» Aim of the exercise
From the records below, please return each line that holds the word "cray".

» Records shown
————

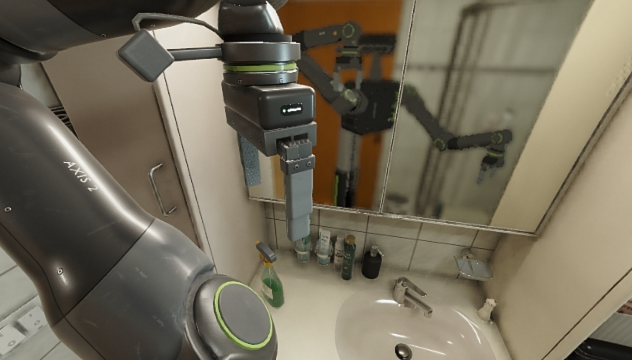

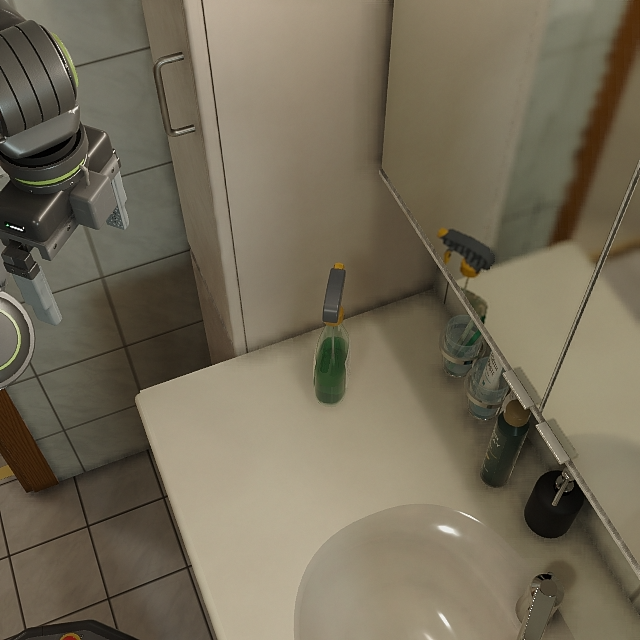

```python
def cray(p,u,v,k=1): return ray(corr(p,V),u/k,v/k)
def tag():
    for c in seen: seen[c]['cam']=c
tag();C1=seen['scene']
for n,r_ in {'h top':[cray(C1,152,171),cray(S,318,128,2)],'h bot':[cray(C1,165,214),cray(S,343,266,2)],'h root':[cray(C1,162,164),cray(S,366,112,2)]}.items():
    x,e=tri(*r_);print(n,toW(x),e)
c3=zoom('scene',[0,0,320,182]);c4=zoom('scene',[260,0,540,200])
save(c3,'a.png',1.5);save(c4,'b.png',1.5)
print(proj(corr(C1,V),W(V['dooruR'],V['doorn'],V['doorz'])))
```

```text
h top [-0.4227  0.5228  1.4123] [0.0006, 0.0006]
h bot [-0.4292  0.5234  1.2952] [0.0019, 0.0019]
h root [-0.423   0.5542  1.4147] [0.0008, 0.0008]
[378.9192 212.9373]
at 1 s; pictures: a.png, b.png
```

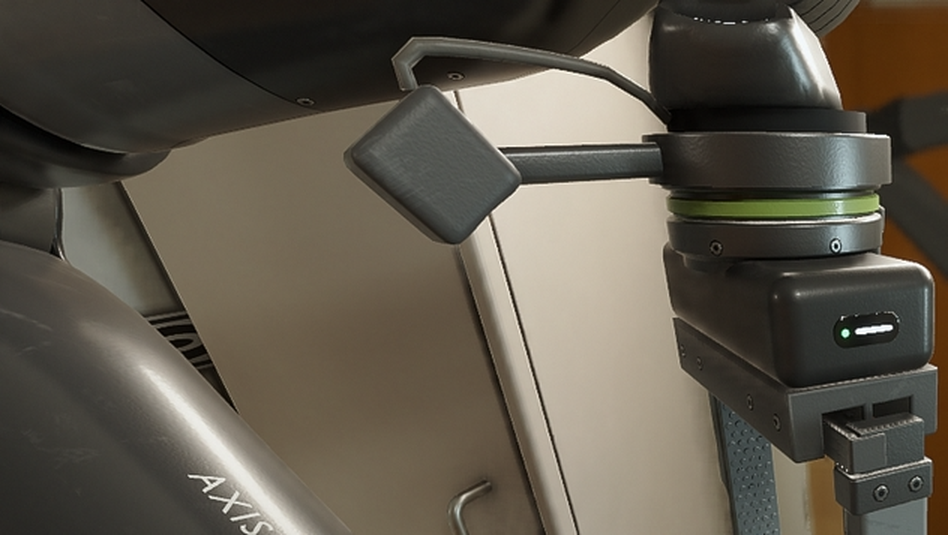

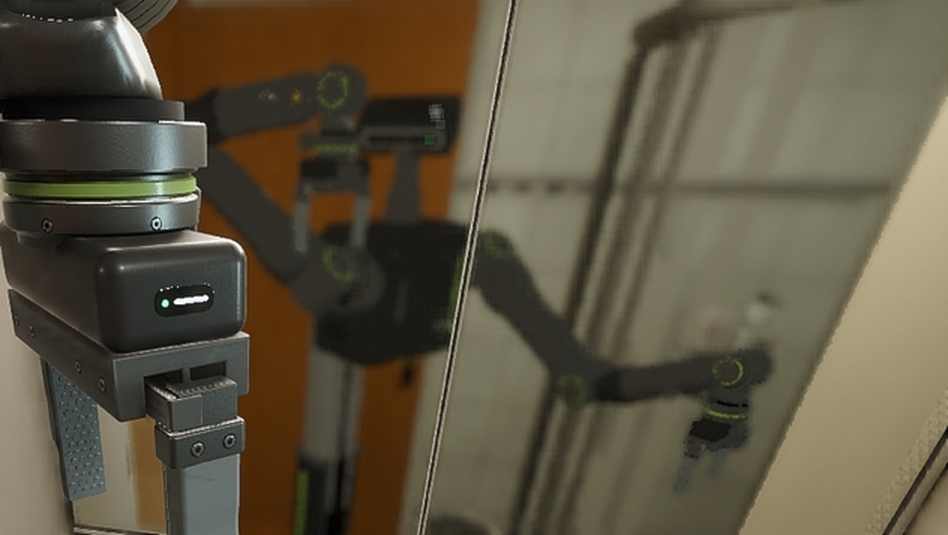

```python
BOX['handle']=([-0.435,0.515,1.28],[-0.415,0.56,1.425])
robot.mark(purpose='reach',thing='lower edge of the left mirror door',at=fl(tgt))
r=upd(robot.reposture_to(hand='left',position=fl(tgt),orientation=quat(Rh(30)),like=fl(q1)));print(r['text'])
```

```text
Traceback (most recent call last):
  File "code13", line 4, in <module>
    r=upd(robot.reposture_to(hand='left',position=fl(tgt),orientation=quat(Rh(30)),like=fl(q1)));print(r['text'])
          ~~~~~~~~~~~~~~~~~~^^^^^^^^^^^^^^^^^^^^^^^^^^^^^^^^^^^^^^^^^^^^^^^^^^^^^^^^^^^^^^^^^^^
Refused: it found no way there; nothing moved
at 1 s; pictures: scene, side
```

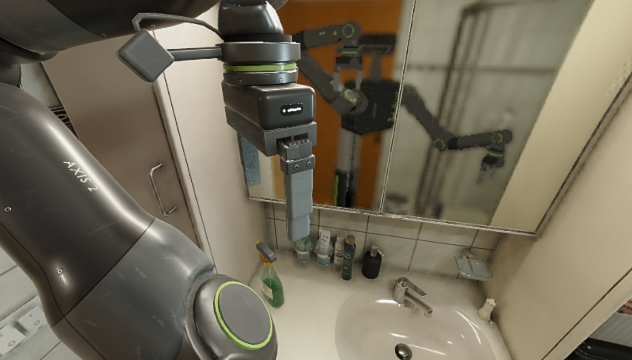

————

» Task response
def cray(p,u,v,k=1): return ray(corr(p,V),u/k,v/k)
for n,r_ in {'h top':[cray(C1,152,171),cray(S,318,128,2)],'h bot':[cray(C1,165,214),cray(S,343,266,2)],'h root':[cray(C1,162,164),cray(S,366,112,2)]}.items():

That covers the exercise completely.